Ciò che abbiamo fatto del nostro duro dolore

31.03.2021 14:58

Rilanciamo volentieri un articolo uscito su "Avvenire" di martedì 30 marzo 2021 pubblicato da Daniele Mencarelli, uno scrittore che scrive anche per la nostra Rivista e per l’Agenda Mese.

Il momento è critico.
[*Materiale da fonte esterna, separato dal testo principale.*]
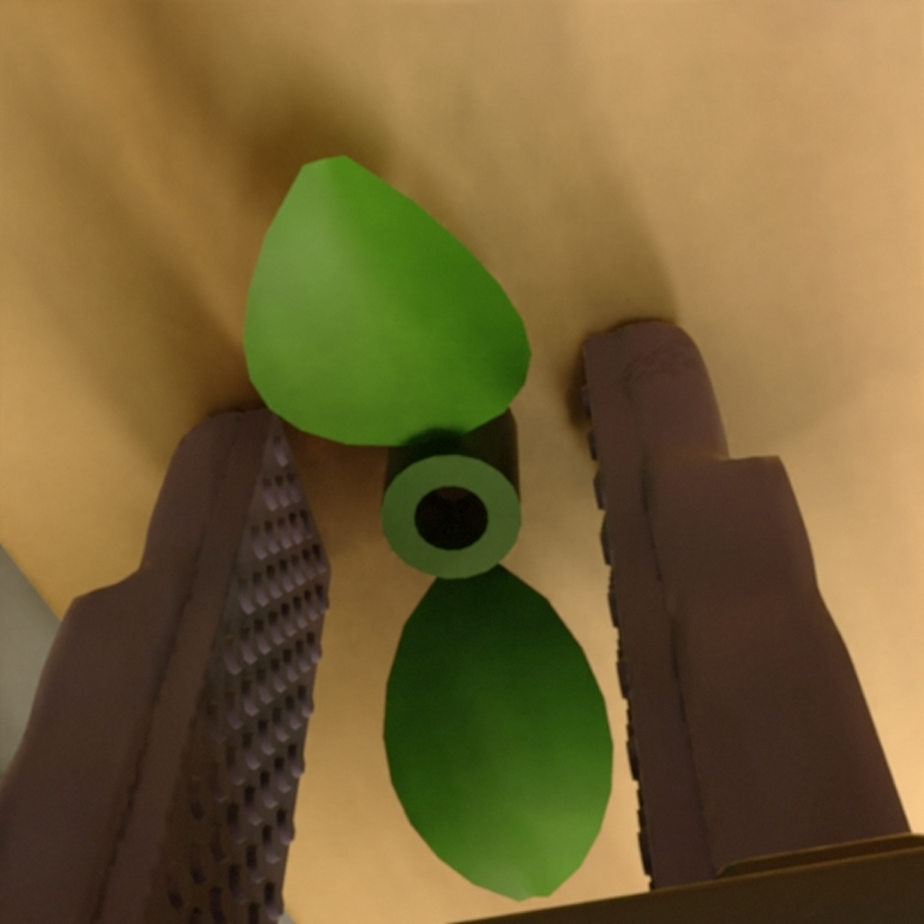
Come di chi vede un orizzonte che non riesce mai a raggiungere, al punto da iniziare a credere che si tratti di un miraggio, o un’allucinazione.
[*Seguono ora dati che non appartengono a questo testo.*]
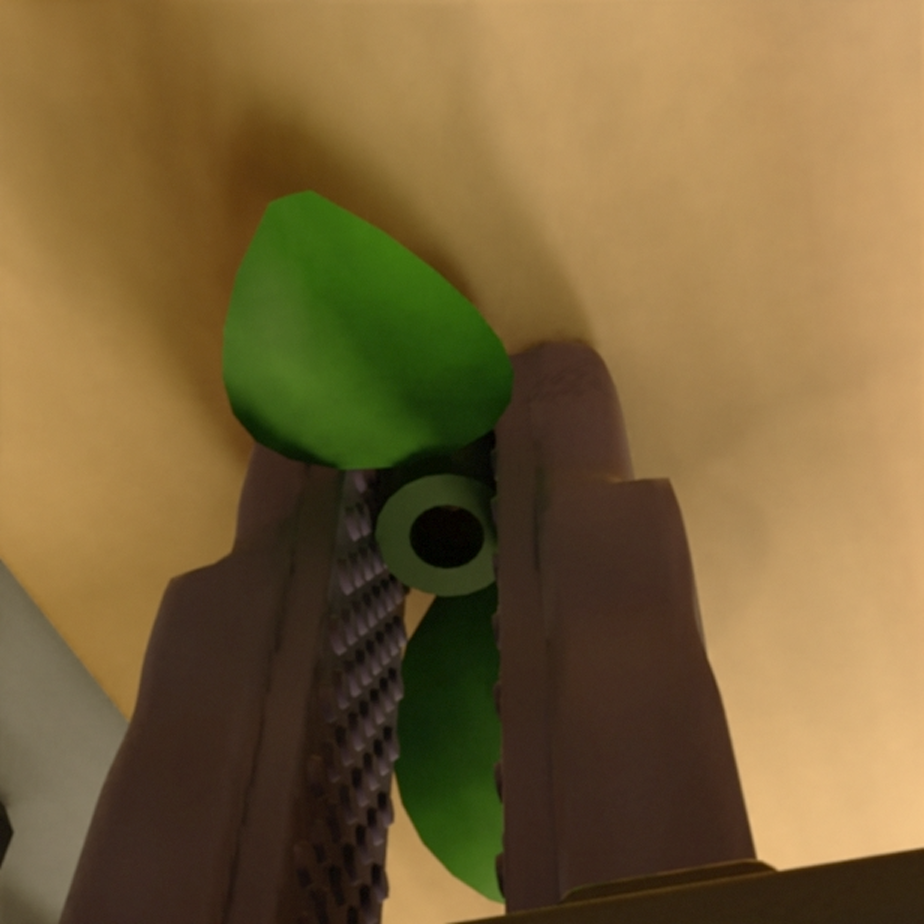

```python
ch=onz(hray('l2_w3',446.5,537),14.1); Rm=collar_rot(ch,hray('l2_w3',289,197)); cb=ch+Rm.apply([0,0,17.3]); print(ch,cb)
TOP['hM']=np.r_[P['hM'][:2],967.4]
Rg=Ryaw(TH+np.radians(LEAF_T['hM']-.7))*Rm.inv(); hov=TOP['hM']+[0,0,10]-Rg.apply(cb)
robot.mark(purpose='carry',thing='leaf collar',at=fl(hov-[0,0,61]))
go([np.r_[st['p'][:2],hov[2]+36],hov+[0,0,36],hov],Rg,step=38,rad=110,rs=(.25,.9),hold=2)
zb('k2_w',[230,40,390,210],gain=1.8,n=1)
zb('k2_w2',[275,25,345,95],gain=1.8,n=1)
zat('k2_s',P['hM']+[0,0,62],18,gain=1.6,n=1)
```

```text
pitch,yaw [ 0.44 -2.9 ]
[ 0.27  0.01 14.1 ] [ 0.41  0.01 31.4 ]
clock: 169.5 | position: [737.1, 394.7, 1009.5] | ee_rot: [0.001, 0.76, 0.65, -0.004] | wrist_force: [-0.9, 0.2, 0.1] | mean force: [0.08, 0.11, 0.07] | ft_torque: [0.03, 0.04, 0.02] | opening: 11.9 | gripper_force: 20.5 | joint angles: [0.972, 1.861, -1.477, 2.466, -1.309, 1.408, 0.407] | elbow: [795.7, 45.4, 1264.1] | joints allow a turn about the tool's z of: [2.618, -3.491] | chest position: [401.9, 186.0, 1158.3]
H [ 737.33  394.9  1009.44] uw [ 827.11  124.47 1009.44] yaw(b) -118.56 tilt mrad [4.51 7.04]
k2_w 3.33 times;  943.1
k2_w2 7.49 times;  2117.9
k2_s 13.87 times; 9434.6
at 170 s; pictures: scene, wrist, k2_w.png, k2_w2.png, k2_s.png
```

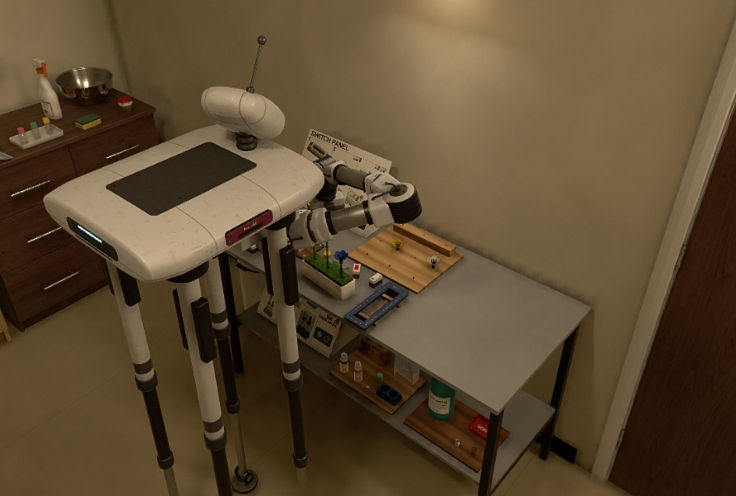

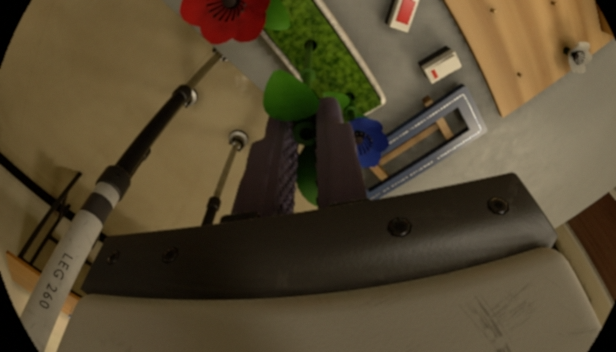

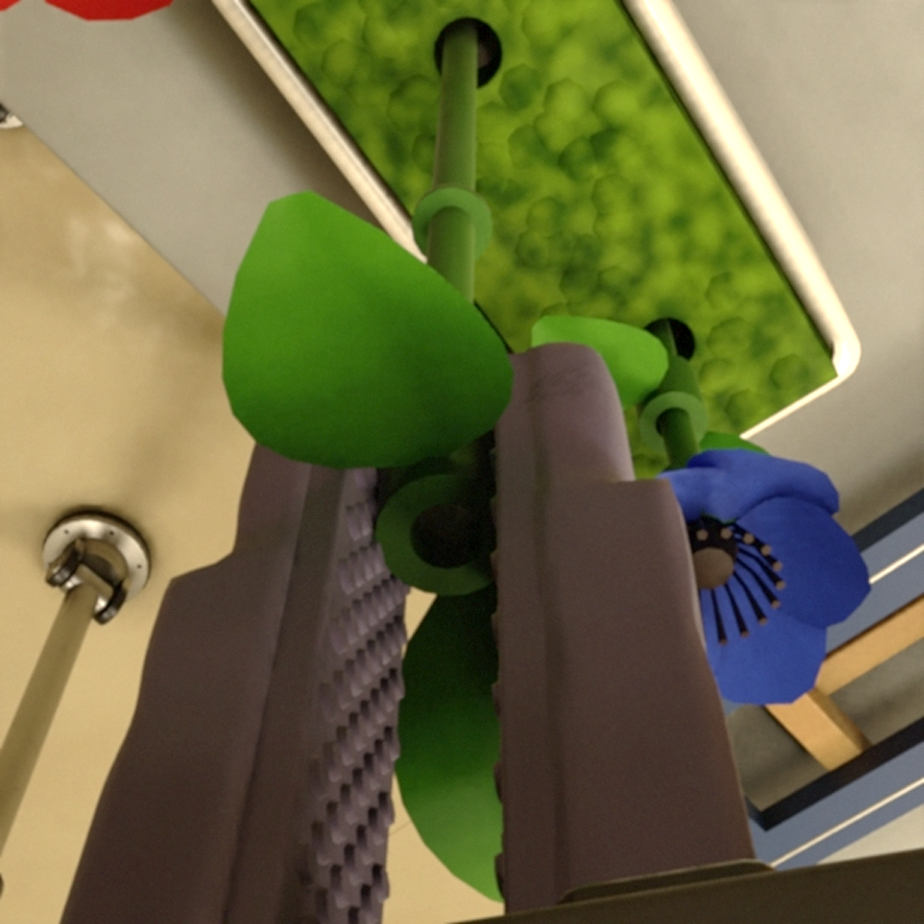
La pandemia ha scavato solchi nell’economia delle nazioni, e cosa più ben più grave, nella psiche e nel morale di tantissime persone. Tra i sofferenti occupano un posto di rilievo, loro malgrado, quelli che in questa roulette russa con il destino hanno perso i propri familiari senza nemmeno potergli dare un ultimo saluto, qualcosa di inimmaginabile sino a poco più di un anno fa, ben oltre i limiti dell’umana pietà.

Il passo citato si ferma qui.